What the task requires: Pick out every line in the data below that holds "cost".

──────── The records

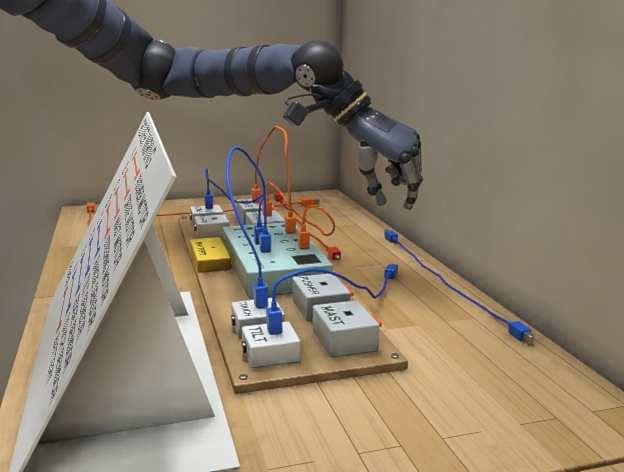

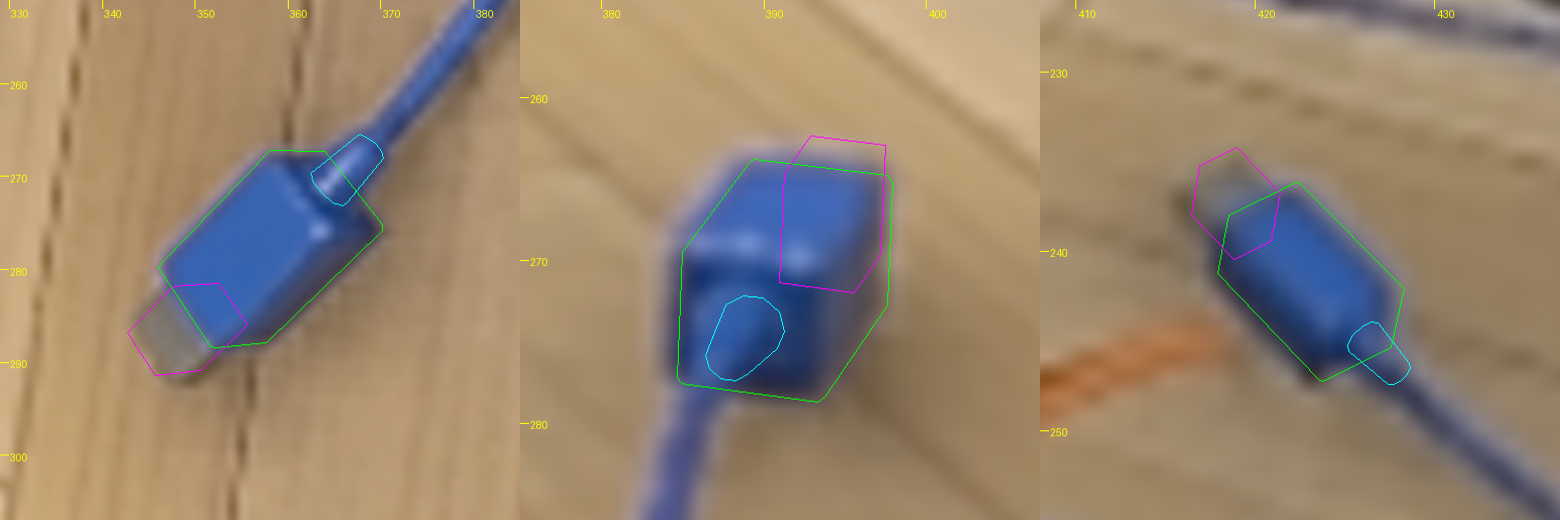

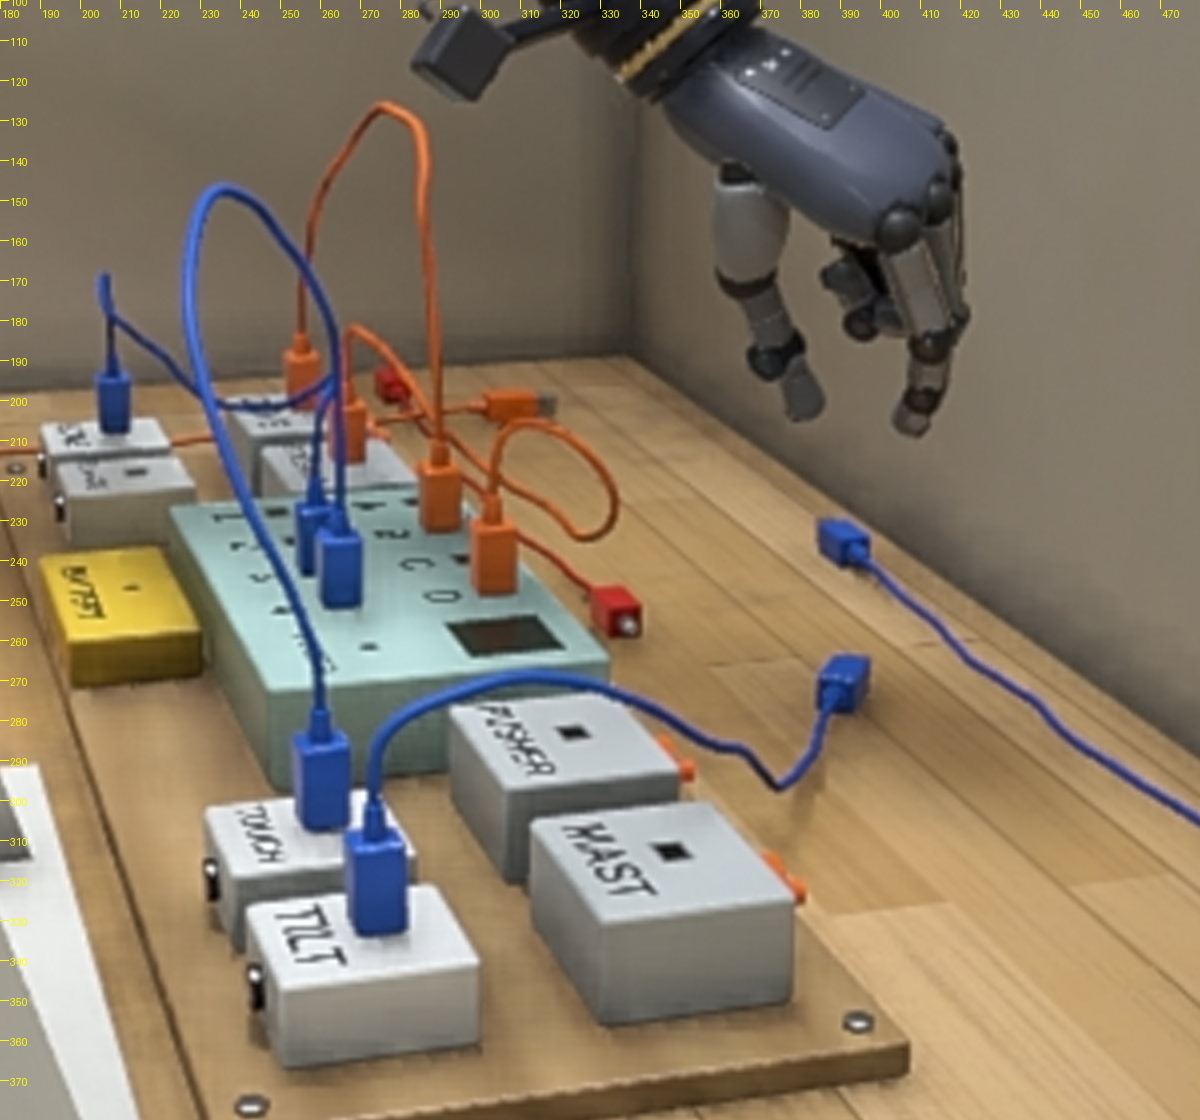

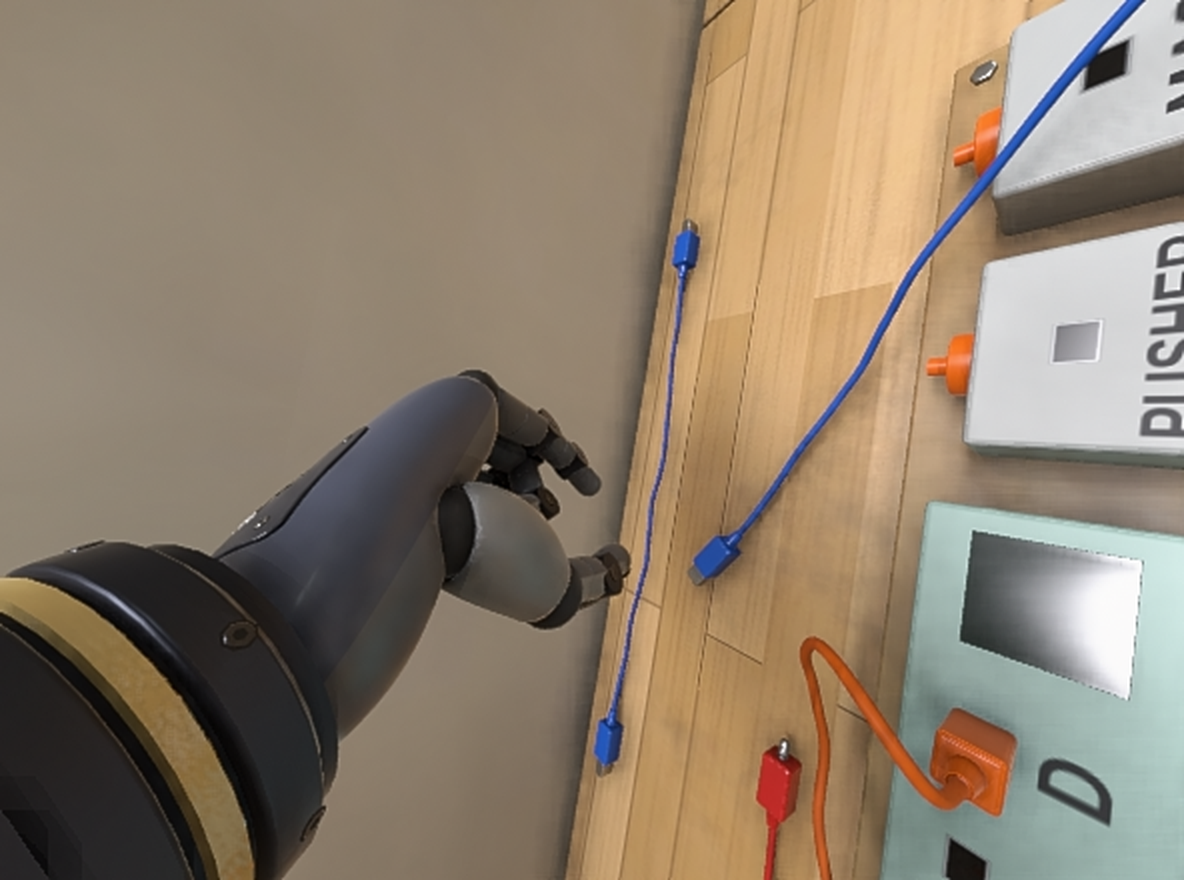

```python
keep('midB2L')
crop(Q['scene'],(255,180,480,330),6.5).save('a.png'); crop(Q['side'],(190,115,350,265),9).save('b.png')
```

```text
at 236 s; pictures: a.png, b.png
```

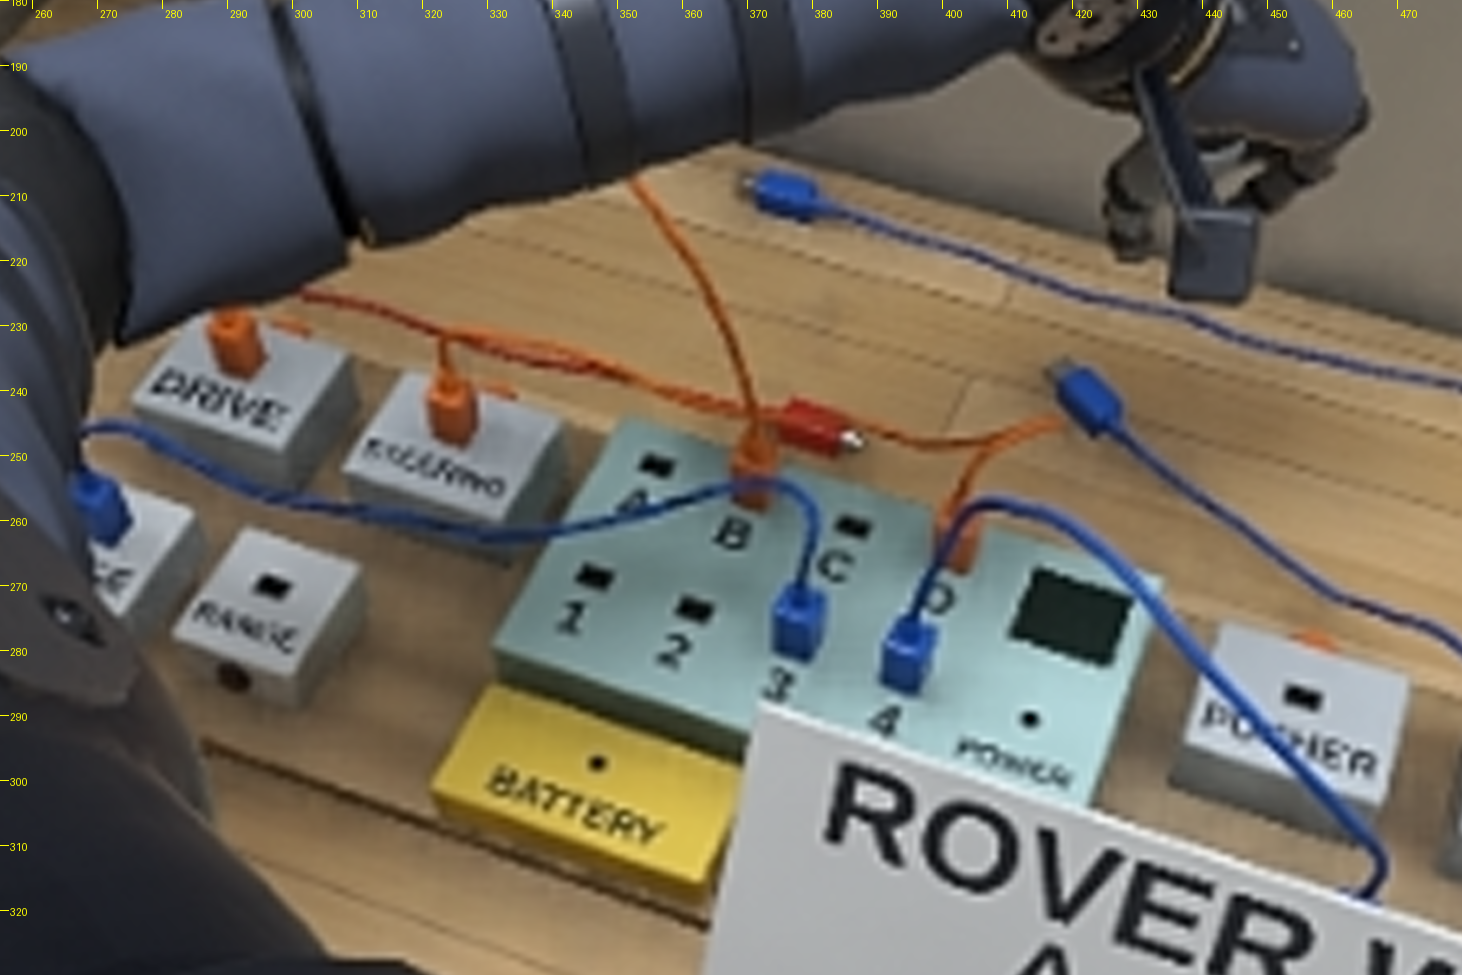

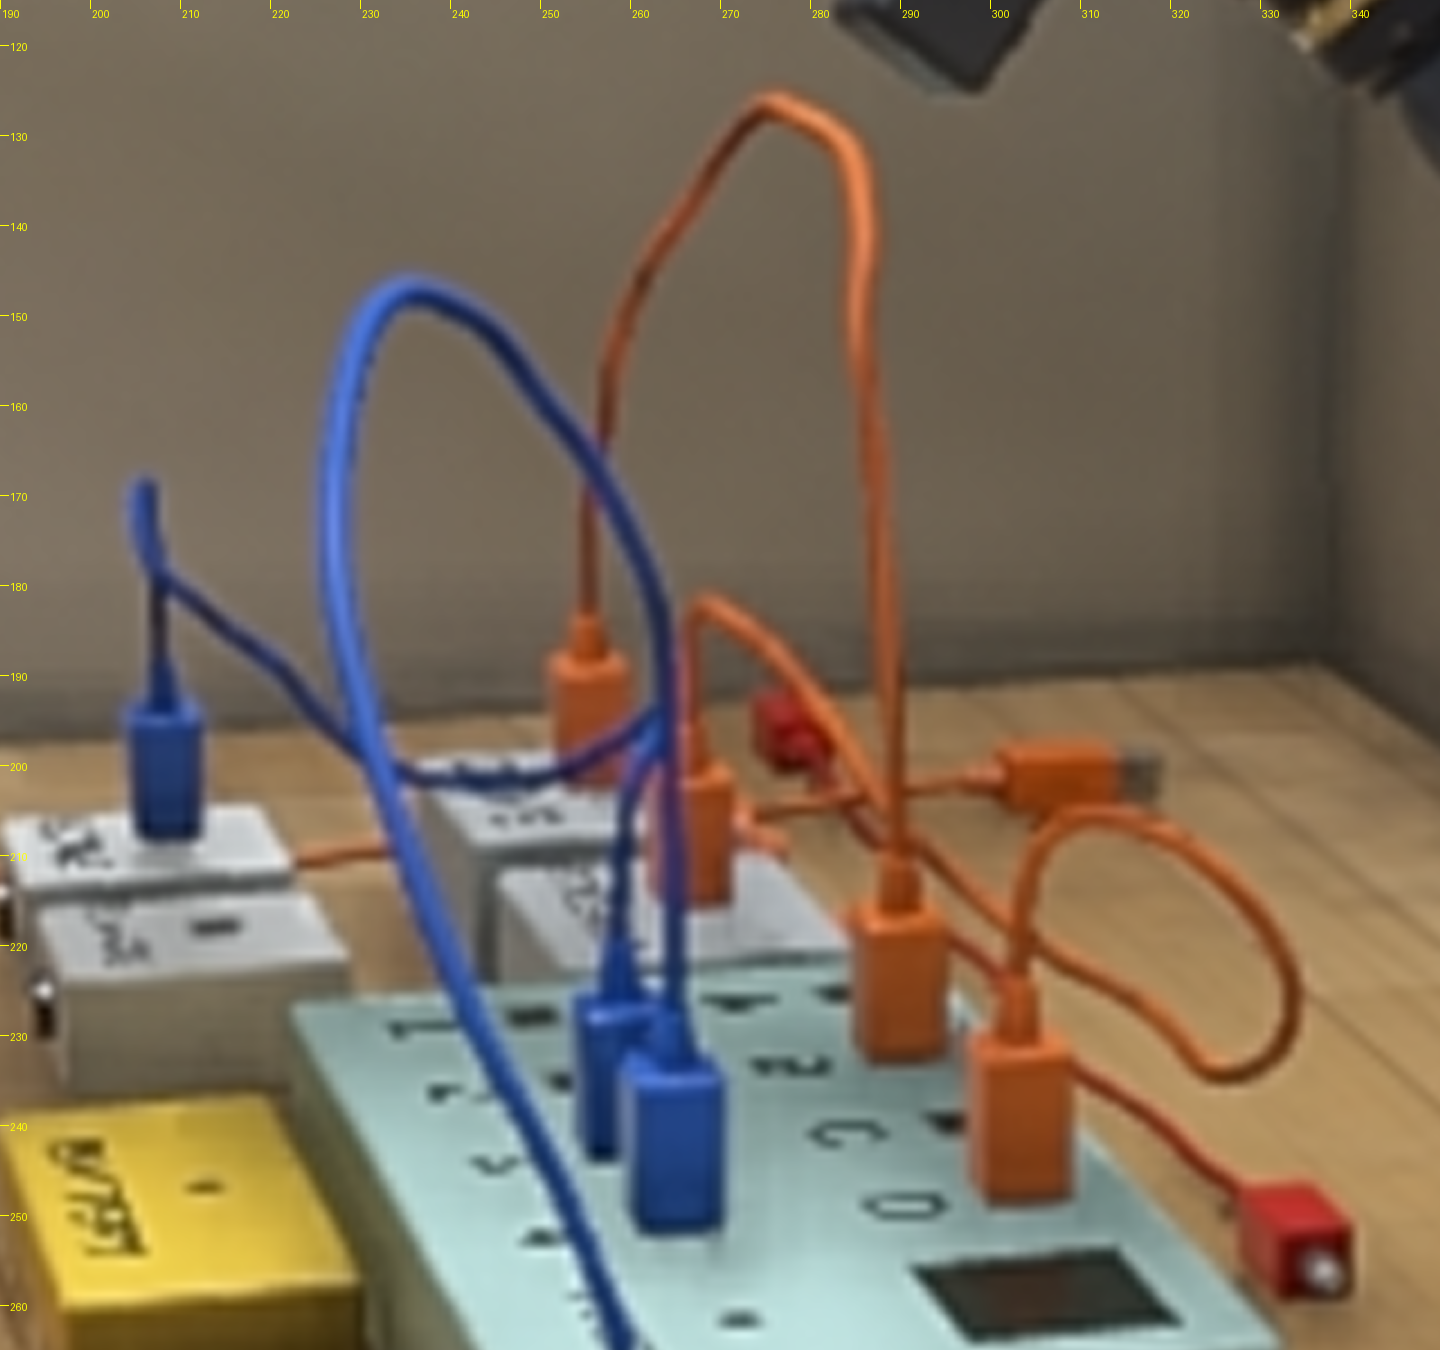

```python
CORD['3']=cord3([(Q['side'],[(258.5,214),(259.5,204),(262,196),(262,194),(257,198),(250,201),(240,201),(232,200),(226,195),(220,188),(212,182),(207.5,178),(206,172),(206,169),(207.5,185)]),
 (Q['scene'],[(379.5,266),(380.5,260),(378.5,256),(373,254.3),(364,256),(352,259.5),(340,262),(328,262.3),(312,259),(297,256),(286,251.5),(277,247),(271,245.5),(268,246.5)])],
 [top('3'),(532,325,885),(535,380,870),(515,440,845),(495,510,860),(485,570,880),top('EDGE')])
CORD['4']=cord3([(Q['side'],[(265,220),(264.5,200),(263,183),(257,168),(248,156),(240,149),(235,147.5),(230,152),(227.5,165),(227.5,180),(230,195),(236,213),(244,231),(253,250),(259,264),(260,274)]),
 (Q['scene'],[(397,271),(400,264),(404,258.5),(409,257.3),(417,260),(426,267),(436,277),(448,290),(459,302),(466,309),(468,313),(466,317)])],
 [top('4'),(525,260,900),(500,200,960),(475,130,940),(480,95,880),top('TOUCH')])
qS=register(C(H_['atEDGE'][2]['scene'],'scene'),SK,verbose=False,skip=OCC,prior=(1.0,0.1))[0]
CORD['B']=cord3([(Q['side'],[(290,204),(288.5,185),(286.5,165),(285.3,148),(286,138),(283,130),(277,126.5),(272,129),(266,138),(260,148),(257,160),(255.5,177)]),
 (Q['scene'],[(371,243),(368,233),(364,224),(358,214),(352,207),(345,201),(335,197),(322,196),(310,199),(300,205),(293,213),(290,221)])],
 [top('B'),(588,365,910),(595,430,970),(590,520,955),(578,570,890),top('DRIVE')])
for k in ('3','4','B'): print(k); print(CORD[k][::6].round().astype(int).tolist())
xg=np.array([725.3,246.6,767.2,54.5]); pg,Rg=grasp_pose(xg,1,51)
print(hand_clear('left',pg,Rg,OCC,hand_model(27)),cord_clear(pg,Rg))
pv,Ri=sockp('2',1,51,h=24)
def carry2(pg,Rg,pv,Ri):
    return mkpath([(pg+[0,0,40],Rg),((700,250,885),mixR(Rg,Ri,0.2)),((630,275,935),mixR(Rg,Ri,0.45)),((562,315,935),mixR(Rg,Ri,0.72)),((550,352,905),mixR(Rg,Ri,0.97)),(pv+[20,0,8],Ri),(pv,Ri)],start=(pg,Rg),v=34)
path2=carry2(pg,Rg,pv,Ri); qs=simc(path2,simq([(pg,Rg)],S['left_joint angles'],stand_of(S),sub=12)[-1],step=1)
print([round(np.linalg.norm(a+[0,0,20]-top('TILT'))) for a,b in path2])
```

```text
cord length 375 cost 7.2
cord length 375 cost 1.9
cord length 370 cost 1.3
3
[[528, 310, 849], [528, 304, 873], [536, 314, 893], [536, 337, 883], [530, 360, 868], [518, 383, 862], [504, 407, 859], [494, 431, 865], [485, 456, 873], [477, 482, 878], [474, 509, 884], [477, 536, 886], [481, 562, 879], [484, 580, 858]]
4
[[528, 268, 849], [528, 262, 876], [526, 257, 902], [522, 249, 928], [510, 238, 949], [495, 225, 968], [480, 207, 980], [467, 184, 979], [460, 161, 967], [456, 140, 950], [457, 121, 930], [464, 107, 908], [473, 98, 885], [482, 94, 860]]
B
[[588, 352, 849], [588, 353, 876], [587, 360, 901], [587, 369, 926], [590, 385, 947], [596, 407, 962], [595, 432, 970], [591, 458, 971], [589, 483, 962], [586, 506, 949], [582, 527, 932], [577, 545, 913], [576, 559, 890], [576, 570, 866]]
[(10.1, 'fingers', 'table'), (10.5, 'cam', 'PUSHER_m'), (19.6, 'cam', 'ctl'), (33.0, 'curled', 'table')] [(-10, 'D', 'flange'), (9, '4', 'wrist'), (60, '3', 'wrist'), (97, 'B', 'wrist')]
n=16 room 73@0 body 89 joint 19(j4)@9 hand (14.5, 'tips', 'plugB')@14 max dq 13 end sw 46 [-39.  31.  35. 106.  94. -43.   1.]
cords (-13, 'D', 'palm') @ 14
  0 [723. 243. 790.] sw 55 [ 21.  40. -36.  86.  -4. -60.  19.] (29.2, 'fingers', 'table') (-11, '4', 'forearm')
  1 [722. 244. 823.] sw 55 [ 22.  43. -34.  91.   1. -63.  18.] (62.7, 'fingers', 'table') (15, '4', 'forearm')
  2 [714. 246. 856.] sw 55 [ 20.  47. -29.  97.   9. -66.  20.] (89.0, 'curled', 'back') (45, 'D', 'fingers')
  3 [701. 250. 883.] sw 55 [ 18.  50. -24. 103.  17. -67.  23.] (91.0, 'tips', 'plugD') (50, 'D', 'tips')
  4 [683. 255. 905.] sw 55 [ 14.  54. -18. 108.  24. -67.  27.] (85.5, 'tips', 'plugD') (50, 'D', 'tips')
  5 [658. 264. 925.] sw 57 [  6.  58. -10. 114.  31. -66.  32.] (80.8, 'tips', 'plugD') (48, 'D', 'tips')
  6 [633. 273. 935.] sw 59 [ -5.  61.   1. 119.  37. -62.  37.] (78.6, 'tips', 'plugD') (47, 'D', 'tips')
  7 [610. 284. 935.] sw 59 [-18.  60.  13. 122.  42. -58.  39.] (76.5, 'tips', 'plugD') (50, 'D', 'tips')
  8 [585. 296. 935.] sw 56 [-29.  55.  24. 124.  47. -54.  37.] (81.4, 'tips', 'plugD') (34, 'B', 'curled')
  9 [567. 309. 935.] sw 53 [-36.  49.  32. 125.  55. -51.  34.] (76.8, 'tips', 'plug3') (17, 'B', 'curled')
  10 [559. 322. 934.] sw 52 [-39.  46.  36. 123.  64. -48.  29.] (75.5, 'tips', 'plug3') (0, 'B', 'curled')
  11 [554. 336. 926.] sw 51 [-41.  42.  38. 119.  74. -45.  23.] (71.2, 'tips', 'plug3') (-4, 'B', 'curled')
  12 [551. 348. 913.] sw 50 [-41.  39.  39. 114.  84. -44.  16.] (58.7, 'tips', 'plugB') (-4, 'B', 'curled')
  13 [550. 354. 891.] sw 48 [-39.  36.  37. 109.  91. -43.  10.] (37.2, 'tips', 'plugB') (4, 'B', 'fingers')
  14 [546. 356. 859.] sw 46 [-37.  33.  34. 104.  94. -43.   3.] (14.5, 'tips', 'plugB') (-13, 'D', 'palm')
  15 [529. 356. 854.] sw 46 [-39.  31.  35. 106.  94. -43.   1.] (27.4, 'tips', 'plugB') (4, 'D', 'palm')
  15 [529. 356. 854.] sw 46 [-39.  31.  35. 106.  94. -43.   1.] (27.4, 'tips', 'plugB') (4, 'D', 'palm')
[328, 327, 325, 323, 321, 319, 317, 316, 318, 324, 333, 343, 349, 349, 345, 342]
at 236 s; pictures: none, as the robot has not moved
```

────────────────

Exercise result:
cord length 375 cost 7.2
cord length 375 cost 1.9
cord length 370 cost 1.3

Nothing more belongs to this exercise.